Bolan cleared the kitchen’s exit and found two men armed with submachine guns double-timing toward him, grim-faced and determined. Dropping to a crouch, he stitched the pair from left to right and back again, watching them slam-dance into each other as they fell. The dying gunner on his left began to fire as he went down, the point-blank muzzle-flashes from his SMG setting his partner’s shirt on fire.
The Executioner was up and moving in a heartbeat, ducking to his right as someone at the far end of the corridor squeezed off a pistol shot. It missed him by a yard or more, but Bolan couldn’t see the shooter yet, since he—or she?—had drawn back out of sight around a corner.
Bolan had two goals—to liberate the women caged in Lorik Cako’s house and to eliminate the man himself, together with as many of his gunners as were willing to engage the Executioner. He guessed that would be all of them, which suited Bolan to a tee.
Long odds, but not the worst he’d ever faced.
Not even close.
Six down and counting, with how many more to go? Perhaps a dozen; maybe twice that, with an auction under way. If he could tag the buyers, too, so much the better, but he wasn’t feeling greedy.
Bolan edged along the hallway, watching doors to either side and waiting for the shooter at the far end to reveal himself once more. It happened seconds later, as the guy popped out to fire another round, then jerked back under cover while a burst from Bolan’s carbine filled the air with plaster dust.
No score.
Bolan paused long enough to palm a frag grenade, release its safety pin and pitch the bomb underhanded toward the shooter’s hiding place.
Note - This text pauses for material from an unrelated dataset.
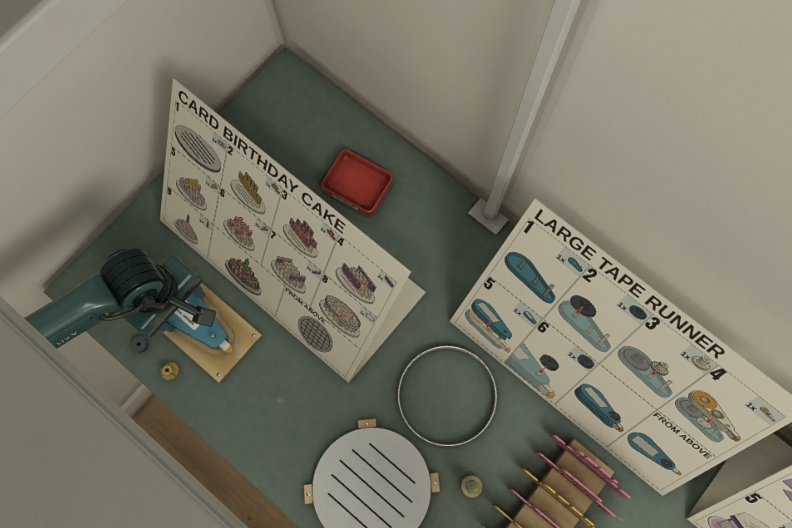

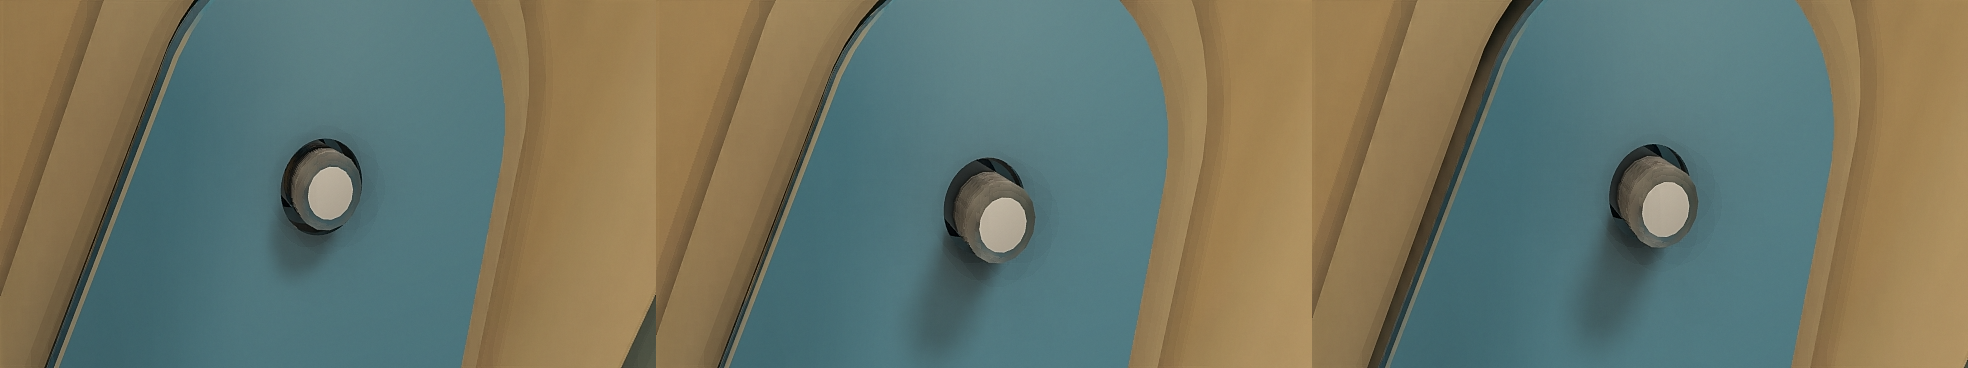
It struck the wall down there and bounced around the corner, out of sight, starting a scramble with a frightened cry.
Four seconds later it blew, shrapnel scoring the walls, smoke and more dust erupting downrange. There were cries of pain, or perhaps pleas for help, all gibberish to Bolan’s ears as he advanced to deal with the survivors, whittling down the odds while there was time, before Cako’s troops got their act together and came at him in force. The more he could eliminate before that moment came, the better off Bolan would be.
Not home and dry, by any means, but still more likely to survive and help the women who were waiting for him somewhere in the house. Praying for help, perhaps, and waiting for an Executioner.
CHAPTER TWO
Virginia, two days earlier
Skyline Drive ran through Shenandoah National Park, in the Blue Ridge Mountains of Virginia. Its course covered 105 miles from Front Royal, the northern terminus, to Rockfish Gap near Waynesboro, where it connected with Interstate 64 and U.S. Highway 50, branching off eastward to Charlottesville or westward to Staunton. Those who hadn’t seen enough trees yet could keep on rolling down the Blue Ridge Parkway for another 469 miles, to wind up in North Carolina’s Great Smoky Mountains National Park.
Mack Bolan wasn’t going that far—or even to Rockfish Gap—in his rented Toyota Prius Model NHW20. He’d be leaving Skyline Drive between Luray and Skyland Lodge, taking care of ugly business on a lovely summer’s morning.